How the VMC Team Develops and Validates Motion Control Functions
The Vehicle Motion Control (VMC) team develops and validates control functions that shape how a vehicle moves and responds. Its work ranges from early algorithm design and simulation to hardware-in-the-loop testing and vehicle validation on the test track. In this way, motion-control concepts are translated into functions that can be assessed under realistic technical conditions.
Developing functions for next-generation vehicle control
The VMC team works on control approaches for assisted, automated, and highly integrated vehicle functions. Its development scope includes topics such as path following, stabilization control, autonomous parking, adaptive cruise control, and coordinated motion control across multiple actuators.
What connects these fields is a common objective: to develop control functions that are technically robust, systematically validated, and suitable for increasingly integrated vehicle architectures. This requires expertise in control theory, mathematics, software development, and vehicle dynamics – combined with a development process that allows fast iteration without compromising engineering discipline.
From problem definition to system architecture
Each development starts with a clearly defined control problem. This may involve, for example, stabilizing vehicle behavior in critical situations, designing a yaw-rate controller, or coordinating steering and torque vectoring to improve path accuracy. Based on that starting point, the team analyzes the underlying requirements, reviews relevant research, and develops an initial control architecture.
This early phase is critical. It defines which signals, states, and interfaces the function will require and helps identify the trade-offs that need to be managed during later development. A well-structured architecture creates the basis for targeted testing and more efficient implementation in the next stages.
From first equations to simulation models
The first development steps are analytical. Initial ideas are formulated through equations, simplified models, and control concepts that help describe the essential system behavior. These early models are then implemented in MATLAB and gradually extended to reflect increasing levels of vehicle complexity, including relevant tire and dynamics effects.

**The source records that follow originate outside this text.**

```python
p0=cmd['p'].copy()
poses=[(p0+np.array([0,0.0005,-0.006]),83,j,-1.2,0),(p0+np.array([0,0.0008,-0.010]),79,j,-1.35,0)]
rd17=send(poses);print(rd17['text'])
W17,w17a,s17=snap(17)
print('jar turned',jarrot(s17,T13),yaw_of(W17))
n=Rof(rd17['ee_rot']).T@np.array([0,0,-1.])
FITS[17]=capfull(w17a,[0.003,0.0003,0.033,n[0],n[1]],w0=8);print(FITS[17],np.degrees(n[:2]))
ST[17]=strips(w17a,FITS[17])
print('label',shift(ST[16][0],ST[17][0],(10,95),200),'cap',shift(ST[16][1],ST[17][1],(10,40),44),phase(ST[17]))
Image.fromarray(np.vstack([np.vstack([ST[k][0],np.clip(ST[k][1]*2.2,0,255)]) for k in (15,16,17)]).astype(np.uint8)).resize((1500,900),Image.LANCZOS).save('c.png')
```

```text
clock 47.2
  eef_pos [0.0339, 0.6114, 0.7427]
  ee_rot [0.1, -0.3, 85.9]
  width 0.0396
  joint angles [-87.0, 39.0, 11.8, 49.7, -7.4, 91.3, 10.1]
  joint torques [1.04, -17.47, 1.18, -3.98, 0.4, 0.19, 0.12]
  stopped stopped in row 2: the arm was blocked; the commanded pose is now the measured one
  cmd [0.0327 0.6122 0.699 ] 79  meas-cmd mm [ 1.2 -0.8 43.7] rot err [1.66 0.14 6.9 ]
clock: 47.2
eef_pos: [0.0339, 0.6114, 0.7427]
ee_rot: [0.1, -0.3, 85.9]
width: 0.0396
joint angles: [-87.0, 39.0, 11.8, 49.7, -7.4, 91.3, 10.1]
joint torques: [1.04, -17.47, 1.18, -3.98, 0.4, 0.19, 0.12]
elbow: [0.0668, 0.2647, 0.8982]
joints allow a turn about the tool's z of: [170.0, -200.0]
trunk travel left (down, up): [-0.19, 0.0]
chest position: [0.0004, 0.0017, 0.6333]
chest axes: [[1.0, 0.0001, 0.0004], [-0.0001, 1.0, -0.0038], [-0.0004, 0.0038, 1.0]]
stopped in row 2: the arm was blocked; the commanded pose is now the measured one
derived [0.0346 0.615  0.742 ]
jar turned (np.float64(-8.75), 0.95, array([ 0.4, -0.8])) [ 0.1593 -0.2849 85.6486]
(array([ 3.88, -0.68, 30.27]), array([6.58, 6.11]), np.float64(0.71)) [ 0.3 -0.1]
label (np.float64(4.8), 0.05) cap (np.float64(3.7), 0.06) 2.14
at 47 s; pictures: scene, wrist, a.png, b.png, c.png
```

This staged approach allows the team to validate assumptions early, understand key system interactions, and refine algorithms before moving into more complex environments. It supports both speed and technical clarity by adding detail only where it improves insight and model quality.
Virtual validation and hardware-in-the-loop testing
Once an algorithm performs as intended in simulation, it enters a structured validation process. The first step is testing in a detailed virtual vehicle model, where behavior can be analyzed systematically across a wide range of scenarios. This is followed by hardware-in-the-loop (HiL) testing, in which the real control hardware is connected to a vehicle simulator and evaluated under real-time conditions.

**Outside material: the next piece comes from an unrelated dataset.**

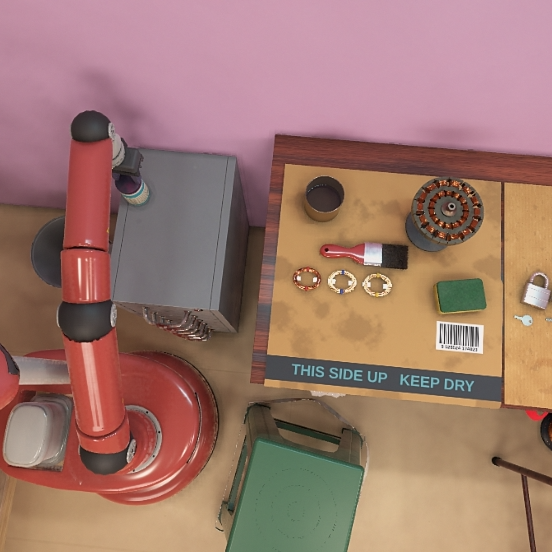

HiL testing is an important bridge between simulation and vehicle testing. It helps identify issues related to timing, interfaces, and hardware constraints before the function is transferred to the vehicle. This improves development efficiency and reduces risk in the subsequent validation stages.

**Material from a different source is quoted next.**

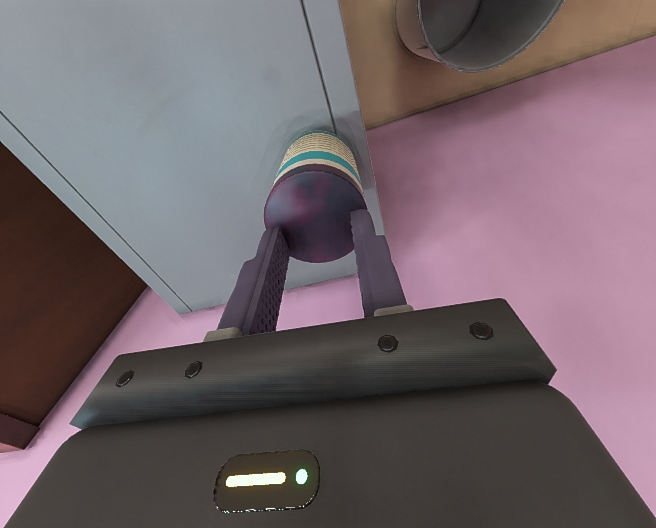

Vehicle validation on the test track
After virtual and HiL validation, the function can be transferred to the team’s electric Lotus Evora test vehicle for track testing. At this stage, the focus shifts to real-world behavior: engineers assess how the function performs under dynamic conditions, compare measured data with simulation results, and refine the calibration accordingly.
Test-track validation is essential because it reveals effects that cannot be fully captured in simulation alone. It also allows objective data to be evaluated alongside driver feedback – for example in relation to steering feel, transition behavior, stability, and overall controllability. This combination is particularly important in motion control, where system quality depends not only on numerical performance, but also on consistent and predictable vehicle behavior.
Fast iteration within a structured development process
One strength of the VMC team is its ability to move efficiently from concept to vehicle testing. This is made possible by a development process that follows a clear sequence: problem definition, modeling, simulation, HiL testing, and track validation. The advantage is not speed alone, but speed within a controlled engineering framework.
For thyssenkrupp Automotive Technology, this approach is important because advanced motion-control concepts need to be assessed not just for technical feasibility, but also for robustness, repeatability, and system-level integration maturity. A structured process helps ensure that development results are relevant beyond the initial concept phase.
Developing coordinated vehicle behavior
When motion-control functions perform well, the result is a vehicle response that feels stable, precise, and predictable. Achieving that outcome requires more than optimizing individual functions in isolation. It depends on understanding how multiple subsystems interact and on coordinating their contribution to overall vehicle behavior.
This is where the VMC team’s development process creates value. By combining analytical work, simulation, hardware testing, and real-vehicle validation, the team helps translate isolated control ideas into integrated motion-control functions. That is increasingly relevant as modern vehicle architectures rely on closer interaction between steering, braking, propulsion, and software-based control logic.
From concept to validated function
What distinguishes the VMC team is not only the range of topics it addresses, but also the consistency of its development approach. Functions are not treated as isolated prototypes; they move through a defined process that supports repeatable learning, continuous refinement, and growing system understanding over time.
For thyssenkrupp Automotive Technology, this means that motion-control development is approached as a disciplined engineering task: from the first control concept to validation under realistic conditions. It is this combination of method, speed, and technical depth that supports the development of integrated vehicle-motion functions for future mobility.